Definition - A letter from the primordial Teutonic alphabet that was used by Scandinavians and Anglo-Saxons.

1. The runic alphabet was developed in the second or third century CE by modifying the letters of the Roman and Greek alphabets so that they would be easier to carve into wood or stone.

Example -

The Anglo-Saxon version of the runic alphabet that is called the Futhork.
The Anglo-Saxon version of the runic alphabet that is called the Futhork.

Etymology -
The term derives from the Old English rune, secret or mystery.

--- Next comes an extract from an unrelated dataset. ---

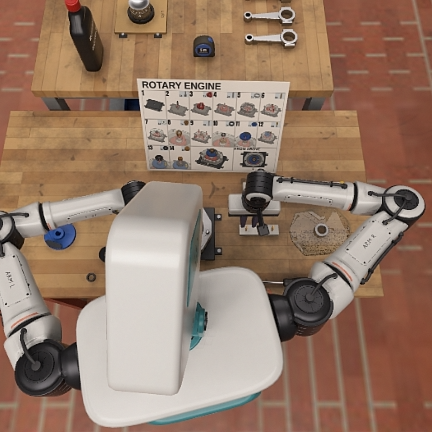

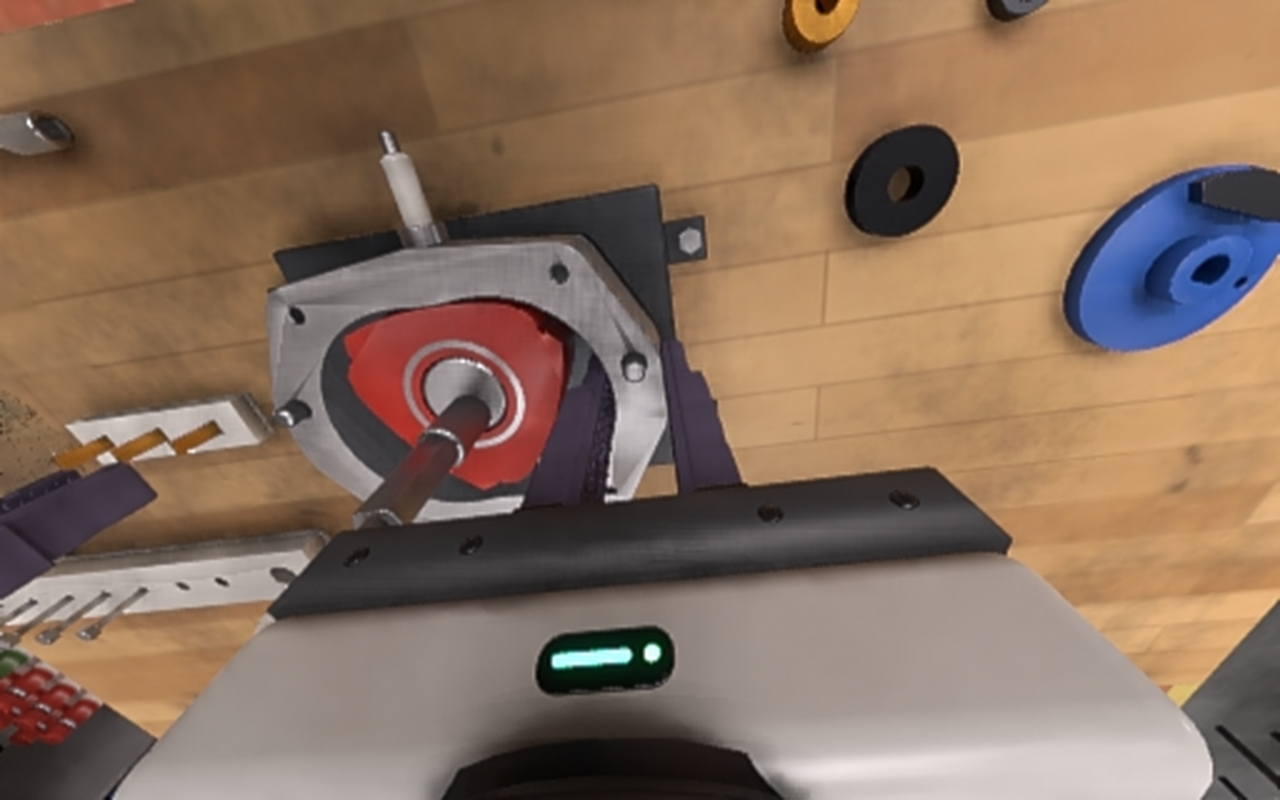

Oxford English Dictionary -
Its first citation is from 1685:
"We are sufficiently assured, that the Heathen Saxons did also make use of these Runæ."
(W. Nicolson in Phil. Trans. XV. 1293 )


1. In the 8th century the runic alphabet was simplified so that, for example, the characters for the b and p sounds were both written with the B rune, and the g, k and ng sounds were rendered by the K rune. More than half of all old runic inscriptions are found in Sweden, and more than half of those in the province of Uppland. The purpose of the runestones was, e.g. to establish ownership after a landowner had died or to enhance the prestige of a chief or a family. When you read a runestone, you should begin at the head of the dragon which is found on most inscriptions from around the year 1000 CE. With the advent of Christianity and Latin script, runes became gradually rarer, but they were used by people in remote areas of Sweden until the beginning of the 20th century.